(Credit: Harvard SEAS)
By heating the tips of the pyramids to 300°C with nanosecond laser pulses, the team created tiny bubbles that could push into cell membranes without causing damage. The brief opening of cell pores allowed surrounding molecules to diffuse into the cell. Published in the journal ACS Nano, the work has wide-ranging implications for healthcare.
"Being able to effectively deliver large and diverse cargos directly into cells will transform biomedical research," said first author Nabiha Saklayen, a PhD candidate from the Harvard John A Paulson School of Engineering and Applied Sciences (SEAS).
"However, no current single delivery system can do all the things you need to do at once. Intracellular delivery systems need to be highly efficient, scalable, and cost-effective while at the same time able to carry diverse cargo and deliver it to specific cells on a surface without damage. It's a really big challenge."
Saklayen and her colleagues had previously demonstrated that the gold microstructures are very good at focusing laser energy into electromagnetic hotspots. Using a fabrication method called template stripping, the team was able to populate a surface the size of a US quarter with 10 million of the tiny pyramids.
"The beautiful thing about this fabrication process is how simple it is," said Marinna Madrid, Harvard SEAS PhD candidate and co-author of the paper. "Template-stripping allows you to reuse silicon templates indefinitely. It takes less than a minute to make each substrate, and each substrate comes out perfectly uniform. That doesn't happen very often in nanofabrication."

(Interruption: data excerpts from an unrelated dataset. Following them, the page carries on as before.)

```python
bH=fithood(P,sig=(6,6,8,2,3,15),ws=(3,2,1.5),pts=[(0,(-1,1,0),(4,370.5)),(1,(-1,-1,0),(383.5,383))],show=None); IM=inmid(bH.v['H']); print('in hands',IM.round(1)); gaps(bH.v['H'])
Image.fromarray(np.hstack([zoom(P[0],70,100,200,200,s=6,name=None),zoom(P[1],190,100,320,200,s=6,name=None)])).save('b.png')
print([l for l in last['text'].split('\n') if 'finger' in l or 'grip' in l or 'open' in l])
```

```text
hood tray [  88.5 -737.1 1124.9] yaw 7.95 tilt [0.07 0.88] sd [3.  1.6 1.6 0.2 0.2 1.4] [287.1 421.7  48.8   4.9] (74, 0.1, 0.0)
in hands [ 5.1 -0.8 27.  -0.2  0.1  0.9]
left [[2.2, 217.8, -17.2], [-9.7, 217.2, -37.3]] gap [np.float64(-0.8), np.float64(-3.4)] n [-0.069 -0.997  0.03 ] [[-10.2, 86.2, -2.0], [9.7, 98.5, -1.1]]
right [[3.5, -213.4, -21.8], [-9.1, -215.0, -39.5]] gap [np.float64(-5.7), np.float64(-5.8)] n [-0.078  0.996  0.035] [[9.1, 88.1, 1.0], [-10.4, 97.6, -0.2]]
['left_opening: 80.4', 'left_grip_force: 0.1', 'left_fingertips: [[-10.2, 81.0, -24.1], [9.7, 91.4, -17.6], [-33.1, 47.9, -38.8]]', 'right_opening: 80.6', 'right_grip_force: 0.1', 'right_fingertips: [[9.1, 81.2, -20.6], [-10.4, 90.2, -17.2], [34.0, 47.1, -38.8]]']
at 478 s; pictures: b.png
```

A scanning-electron microscope image of HeLa cancer cells on the substrate (Credit: Harvard SEAS)
The team cultured HeLa cancer cells directly on the pyramids and surrounded the cells with a solution containing molecular cargo. Each HeLa cancer cell sat atop about 50 pyramids, meaning the researchers could make about 50 tiny pores in each cell. The researchers could also tweak the size of the bubbles by adjusting the laser parameters, and control which side of the cell to penetrate.
According to the team, the molecules delivered into the cell were about the same size as clinically relevant cargos, including proteins and antibodies. The technology, for which patent applications have been filed, will now be tested on different cell types, including blood cells, stem cells and T cells.
"This work is really exciting because there are so many different parameters we could optimise to allow this method to work across many different cell types and cargos," said Saklayen. "It's a very versatile platform."